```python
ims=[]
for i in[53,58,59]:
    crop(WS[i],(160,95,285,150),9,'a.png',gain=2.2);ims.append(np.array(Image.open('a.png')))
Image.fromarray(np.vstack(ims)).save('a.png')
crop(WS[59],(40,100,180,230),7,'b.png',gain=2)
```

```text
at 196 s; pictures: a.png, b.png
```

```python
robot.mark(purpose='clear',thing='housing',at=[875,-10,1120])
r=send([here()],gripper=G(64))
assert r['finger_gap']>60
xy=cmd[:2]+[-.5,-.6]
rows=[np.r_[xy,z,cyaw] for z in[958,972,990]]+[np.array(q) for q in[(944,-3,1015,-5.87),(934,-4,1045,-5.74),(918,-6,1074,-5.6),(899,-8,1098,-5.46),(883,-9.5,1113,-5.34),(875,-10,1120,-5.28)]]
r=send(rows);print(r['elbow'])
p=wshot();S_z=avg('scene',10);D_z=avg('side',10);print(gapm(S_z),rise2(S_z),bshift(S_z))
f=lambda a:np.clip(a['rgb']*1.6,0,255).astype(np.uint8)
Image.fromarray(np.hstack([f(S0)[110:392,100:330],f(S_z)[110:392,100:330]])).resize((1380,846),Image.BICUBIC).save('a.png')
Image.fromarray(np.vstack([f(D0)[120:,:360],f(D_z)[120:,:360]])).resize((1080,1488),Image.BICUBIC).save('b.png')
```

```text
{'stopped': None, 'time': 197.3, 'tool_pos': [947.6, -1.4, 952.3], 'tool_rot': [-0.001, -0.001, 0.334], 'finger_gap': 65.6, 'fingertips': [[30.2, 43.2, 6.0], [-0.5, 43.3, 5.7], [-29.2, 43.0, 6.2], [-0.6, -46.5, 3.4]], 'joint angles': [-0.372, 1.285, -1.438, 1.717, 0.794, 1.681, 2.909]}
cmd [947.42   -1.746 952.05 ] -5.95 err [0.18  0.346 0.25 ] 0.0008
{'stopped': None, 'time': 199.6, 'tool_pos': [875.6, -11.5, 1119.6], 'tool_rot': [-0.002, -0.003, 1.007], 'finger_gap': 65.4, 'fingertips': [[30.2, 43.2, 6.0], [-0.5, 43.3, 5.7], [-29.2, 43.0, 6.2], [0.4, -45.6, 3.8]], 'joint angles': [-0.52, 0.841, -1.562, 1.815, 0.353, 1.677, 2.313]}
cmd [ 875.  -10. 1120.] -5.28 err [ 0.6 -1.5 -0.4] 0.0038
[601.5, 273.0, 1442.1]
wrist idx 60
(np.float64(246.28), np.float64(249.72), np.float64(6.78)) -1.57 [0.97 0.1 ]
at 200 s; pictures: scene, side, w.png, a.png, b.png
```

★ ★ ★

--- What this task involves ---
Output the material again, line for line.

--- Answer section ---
```python
ims=[]
for i in[53,58,59]:
    crop(WS[i],(160,95,285,150),9,'a.png',gain=2.2);ims.append(np.array(Image.open('a.png')))
Image.fromarray(np.vstack(ims)).save('a.png')
crop(WS[59],(40,100,180,230),7,'b.png',gain=2)
```

```text
at 196 s; pictures: a.png, b.png
```

```python
robot.mark(purpose='clear',thing='housing',at=[875,-10,1120])
r=send([here()],gripper=G(64))
assert r['finger_gap']>60
xy=cmd[:2]+[-.5,-.6]
rows=[np.r_[xy,z,cyaw] for z in[958,972,990]]+[np.array(q) for q in[(944,-3,1015,-5.87),(934,-4,1045,-5.74),(918,-6,1074,-5.6),(899,-8,1098,-5.46),(883,-9.5,1113,-5.34),(875,-10,1120,-5.28)]]
r=send(rows);print(r['elbow'])
p=wshot();S_z=avg('scene',10);D_z=avg('side',10);print(gapm(S_z),rise2(S_z),bshift(S_z))
f=lambda a:np.clip(a['rgb']*1.6,0,255).astype(np.uint8)
Image.fromarray(np.hstack([f(S0)[110:392,100:330],f(S_z)[110:392,100:330]])).resize((1380,846),Image.BICUBIC).save('a.png')
Image.fromarray(np.vstack([f(D0)[120:,:360],f(D_z)[120:,:360]])).resize((1080,1488),Image.BICUBIC).save('b.png')
```

```text
{'stopped': None, 'time': 197.3, 'tool_pos': [947.6, -1.4, 952.3], 'tool_rot': [-0.001, -0.001, 0.334], 'finger_gap': 65.6, 'fingertips': [[30.2, 43.2, 6.0], [-0.5, 43.3, 5.7], [-29.2, 43.0, 6.2], [-0.6, -46.5, 3.4]], 'joint angles': [-0.372, 1.285, -1.438, 1.717, 0.794, 1.681, 2.909]}
cmd [947.42   -1.746 952.05 ] -5.95 err [0.18  0.346 0.25 ] 0.0008
{'stopped': None, 'time': 199.6, 'tool_pos': [875.6, -11.5, 1119.6], 'tool_rot': [-0.002, -0.003, 1.007], 'finger_gap': 65.4, 'fingertips': [[30.2, 43.2, 6.0], [-0.5, 43.3, 5.7], [-29.2, 43.0, 6.2], [0.4, -45.6, 3.8]], 'joint angles': [-0.52, 0.841, -1.562, 1.815, 0.353, 1.677, 2.313]}
cmd [ 875.  -10. 1120.] -5.28 err [ 0.6 -1.5 -0.4] 0.0038
[601.5, 273.0, 1442.1]
wrist idx 60
(np.float64(246.28), np.float64(249.72), np.float64(6.78)) -1.57 [0.97 0.1 ]
at 200 s; pictures: scene, side, w.png, a.png, b.png
```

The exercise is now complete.